Randall J. LeVeque skillfully balances mathematical rigor with practical example-driven insights, making it an invaluable resource for researchers and practitioners alike. He methodically addresses various numerical techniques, discussing their implementation and effectiveness in solving complex problems encountered in fluid dynamics and other fields.
The lectures are imbued with clarity and precision, allowing readers to bridge the gap between theoretical mathematics and real-world applications. Ideal for graduate students and professionals, this work serves as both a textbook and a reference guide, inviting a closer examination of emerging trends in the field.
LeVeque’s scholarship not only enlightens readers on existing methods but also provokes thoughtful discussion on potential future developments within the realm of numerical analysis.
Randall J. LeVeque skillfully balances mathematical rigor with practical example-driven insights, making it an invaluable resource for researchers and practitioners alike. He methodically addresses various numerical techniques, discussing their implementation and effectiveness in solving complex problems encountered in fluid dynamics and other fields.
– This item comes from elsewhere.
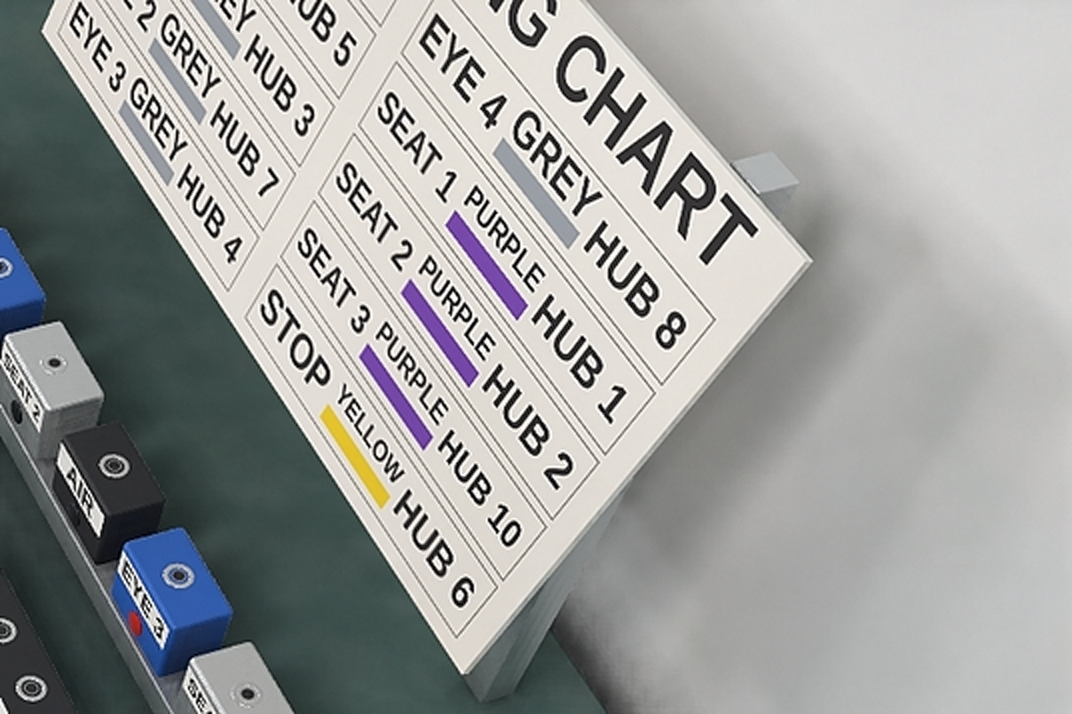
The lectures are imbued with clarity and precision, allowing readers to bridge the gap between theoretical mathematics and real-world applications. Ideal for graduate students and professionals, this work serves as both a textbook and a reference guide, inviting a closer examination of emerging trends in the field.
LeVeque’s scholarship not only enlightens readers on existing methods but also provokes thoughtful discussion on potential future developments within the realm of numerical analysis.